と一言だけ言って「お疲れさん」と明細書を我々に突き出した。


ライブハウスを出た瞬間、ドラム担当のメンバーが裏口付近に停めてあった自転車を蹴り飛ばしながら、
「偉そうに言いやがってあの野郎」
と毒づく。
「やめとけよ、あの人のだったらどうすんだよ」
と諫めても、「是非そうであってほしいっすね」と吐き捨てるように言うだけで倒れた自転車を睨みつけていた。

僕たちはそれから無言で駅に向かい、それぞれの路線のホームに向かうために別れたのだが、どうしても一人になりたくなかった僕は、帰る方向が同じだったギター担当のメンバーに

「お願いだから、朝まで一緒に居て。じゃないと死んじゃうから」

とメンヘラ彼女のようにしつこく食い下がり、お互いの家のほぼ中間地点にある居酒屋で安酒を呷ることになった。

下北沢のライブハウスで現実の野郎からボコボコに打ちのめされた夜、しけた居酒屋の片隅で、
「あー、売れてぇなぁ」
と呟きながら齧った、冷めて固くなったエイヒレ。

その味を、今でもよく覚えている。



noteで文章を書くようになって約十カ月が経った。
未だにnote編集部のオススメにも選ばれたことはないが、ここ最近立て続けに緑色の初期アイコンの方がフォロワー欄に追加されるようになった。
これは、おそらく、そういう事なのだろう。
単純に嬉しいし、有難い。noteさん、ありがとう。
飄々とやっているように見えるかもしれないが、どうせ書くからには出来るだけ読んでもらいたい、と思いながら今日も書き続けている。

僕は「自分が書く文章で生計を立てたい」という願望はない。
そりゃ、「あわよくば……」なんて気持ちがまったくないか、と問われれば些か答えに窮するところではあるが、僕にとっての創作というものは基本的には自分が納得できれば、そしてそれなりの反響があればそれでいい。
それに「あわよくば」なんて考えで出来るほど甘いもんじゃないって事も十分理解している。
属し過ぎず、離れ過ぎず、でも出来るだけ和気藹々と楽しく好きな事をやっていけたら万々歳かな。

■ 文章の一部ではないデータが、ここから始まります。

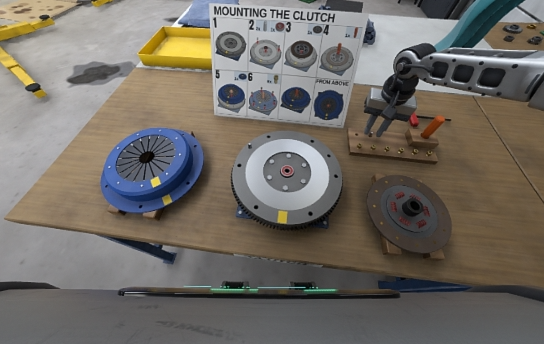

と。

でも、いろんなスタンスの方が此処には居るワケで。

もっと反応が欲しい。
もっとフォロワーが欲しい。スキが欲しい。コメントが欲しい。サポートが欲しい。シェアが欲しい。結果が欲しい。

そういう方も当然居ると思う。いろんな人が居るもんな。

気持ちはわかるよ。
僕も音楽をやっていた頃はその意識に随分と苦しめられたから。
お客さんも集められて、ライブハウスのスタッフとも仲良しで、笑顔も爽やかで、メンバーにちょっと可愛めのお洒落な女子が居たりする人気者のバンドを遠目に眺めながら
「あいつらなんかより、絶対に俺らの方が……」
って、いつも唇を噛んでいた。

でも逆に、どんなに凄い事をやってても、どんなに素晴らしいものを創作していても
「こんなに素晴らしいのに、なんでこいつら人気出ないんだろう」
なんて思うバンドも僕はたくさん見てきた。なんなら自分もそうだったんじゃないかと今でも思う。ちょっとだけ。いや、ちょっとだけね。

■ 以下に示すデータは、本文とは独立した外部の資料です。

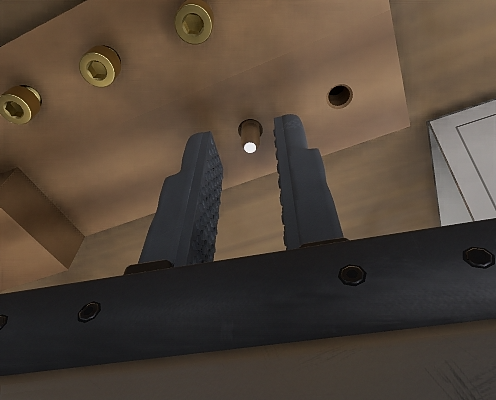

結局はタイミングと運と、あと大人の事情とか、そんな要素も多分に絡んでくるんだろう。そして、「良質な作品を生み出すだけ」ではない、その他の魅力っつーか、そういうのもあるんだろうな。

だからさ、要するに、上手く言えないんだけど、やっぱ我々はやり続けるしかないんだよ。不器用でも、笑顔を振り撒けなくても、ひたむきに良質な作品を生み続けるしかない。
「ちくしょう、今に見てろよ」って、自分を信じてやり続けるしかないんだよ。きっと。

僕はこの十か月間、自分が面白いと思う事を信じて書き続けてきた。
せっかく学園モノの企画をやっているので、それ方面で例えるならば、
教室の隅っこで、ひたすら自分が面白いと信じたことをやり続けていたら、たまたま意気投合した仲間が増えた、という感じで。

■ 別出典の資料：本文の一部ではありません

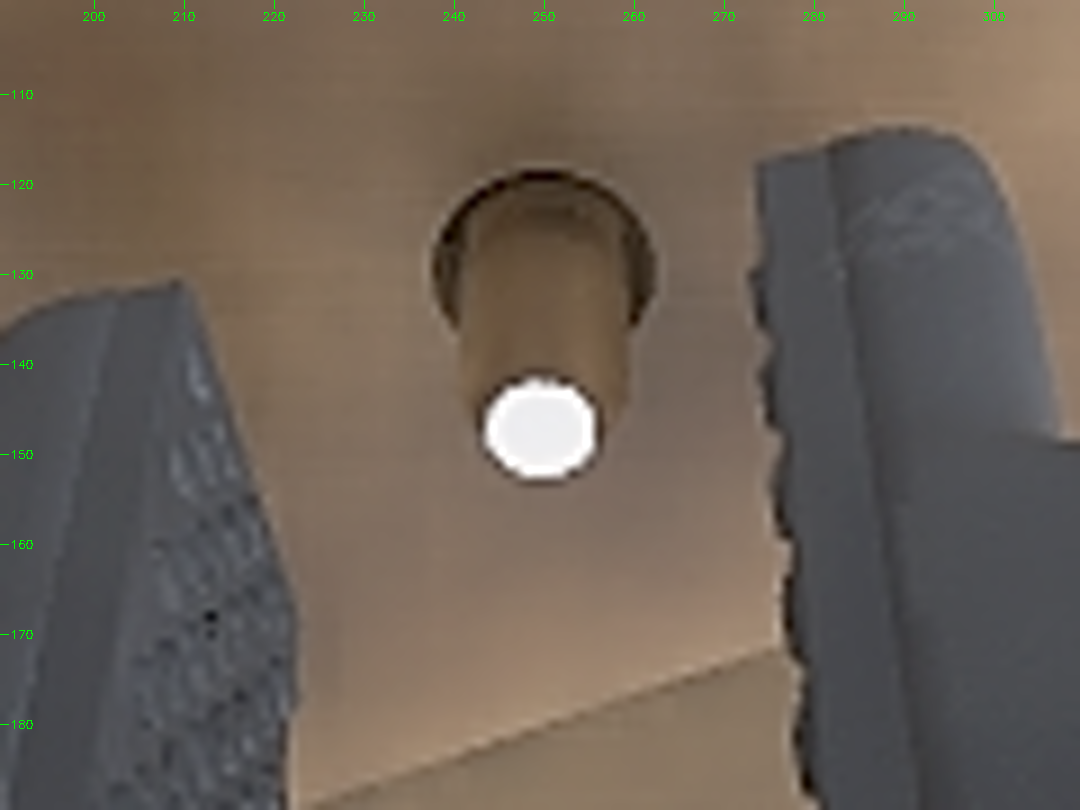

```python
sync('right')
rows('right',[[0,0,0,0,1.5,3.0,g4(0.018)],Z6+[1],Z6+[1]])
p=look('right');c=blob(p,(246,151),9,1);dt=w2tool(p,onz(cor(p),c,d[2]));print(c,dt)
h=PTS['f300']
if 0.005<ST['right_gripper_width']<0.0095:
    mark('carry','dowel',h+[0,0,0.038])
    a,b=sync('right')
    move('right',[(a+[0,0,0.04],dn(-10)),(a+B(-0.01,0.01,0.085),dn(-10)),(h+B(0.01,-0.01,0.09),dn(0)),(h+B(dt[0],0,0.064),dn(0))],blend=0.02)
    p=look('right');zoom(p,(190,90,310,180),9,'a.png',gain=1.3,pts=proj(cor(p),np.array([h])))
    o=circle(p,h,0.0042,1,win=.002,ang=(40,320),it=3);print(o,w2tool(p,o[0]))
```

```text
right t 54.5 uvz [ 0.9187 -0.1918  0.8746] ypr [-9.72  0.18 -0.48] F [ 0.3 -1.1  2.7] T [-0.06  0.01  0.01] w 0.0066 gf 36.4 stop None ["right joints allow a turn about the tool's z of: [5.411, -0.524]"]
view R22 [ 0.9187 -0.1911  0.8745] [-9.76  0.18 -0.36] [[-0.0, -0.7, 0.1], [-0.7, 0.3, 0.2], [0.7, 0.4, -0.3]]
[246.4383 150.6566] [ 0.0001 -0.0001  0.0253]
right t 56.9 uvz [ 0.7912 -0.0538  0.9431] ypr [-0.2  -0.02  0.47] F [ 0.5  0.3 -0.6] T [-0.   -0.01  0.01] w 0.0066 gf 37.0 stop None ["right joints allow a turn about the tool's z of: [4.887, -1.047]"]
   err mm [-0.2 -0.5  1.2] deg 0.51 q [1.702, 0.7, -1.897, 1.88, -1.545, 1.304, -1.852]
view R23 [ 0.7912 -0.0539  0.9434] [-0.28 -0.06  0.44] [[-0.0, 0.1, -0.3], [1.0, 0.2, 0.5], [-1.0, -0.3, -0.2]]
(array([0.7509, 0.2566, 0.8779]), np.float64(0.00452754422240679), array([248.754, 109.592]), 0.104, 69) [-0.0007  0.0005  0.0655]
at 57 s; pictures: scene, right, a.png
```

こう言うと仲良くしてくださっている皆様には失礼かもしれないが、僕はそれでクラスの中心になれたワケでは決してなく、ただ単に対角線上の隅っこに居た素晴らしい方々との、かけがえのない絆が生まれただけ。それだけの事だ。

こんなもんっすよ。僕なんて。

今、悔しい思いをしている人はいるだろうか。
今、落ち込んでいる人はいるだろうか。
今、うんざりしている人はいるだろうか。

何者でもない僕から、何者でもない貴方に言いたい。
貴方がやっている事はきっと間違ってない。
売れるとか、人気が出るとか、周りに支持してくれる人がたくさんいるとかさ。それもすごく素敵な事だけど。
でも、貴方が諦めきれない事があるなら、やっぱり、それは続けるべきだと思うよ。

音楽をやっていた頃からずっと大好きで、神様だと崇めていた人がこう歌った。

諦めきれぬことがあるなら、それはきっと良いことだ。

これをそっくりそのまま、貴方に送りたい。
そんで、出来れば、貴方さえ良ければ、そんな貴方と文章を通じて語り合いたい。一緒に酒を吞んで、メシを食って語り合いたい。

それは、かつて憧れていたような、有名な野外フェスのバックステージで大物ミュージシャン達と囲むケイタリングの食事なんかではなく。
勿論、メジャーレコード会社のお偉いさんや、どこぞの社長と囲む
「これ、どうやって食うんすか?」
っていうような格式高いフレンチとか、そういうのじゃない。

あの日のしけた居酒屋、狭い座敷の片隅で
「バイト始めて四日目の奴に焼かせたんか?これ」
っていうようなガッチガチのしょーもないエイヒレを齧って安酒を呷ってさ、馬鹿みたいに目を輝かせながら、

「あー、ちくしょう!なんか、みんながビックリするような、すげーもん作りてーな、くそー!」

って、管を巻いて。
そんで、始発が出る頃に駅前で肩を組んで、抱き合って
「じゃあ、また会おうぜ」
つって、それぞれの路線のホームに向かおうよ。

それでいいじゃんか。

それでいいじゃんかって、思うんだけどな。僕は。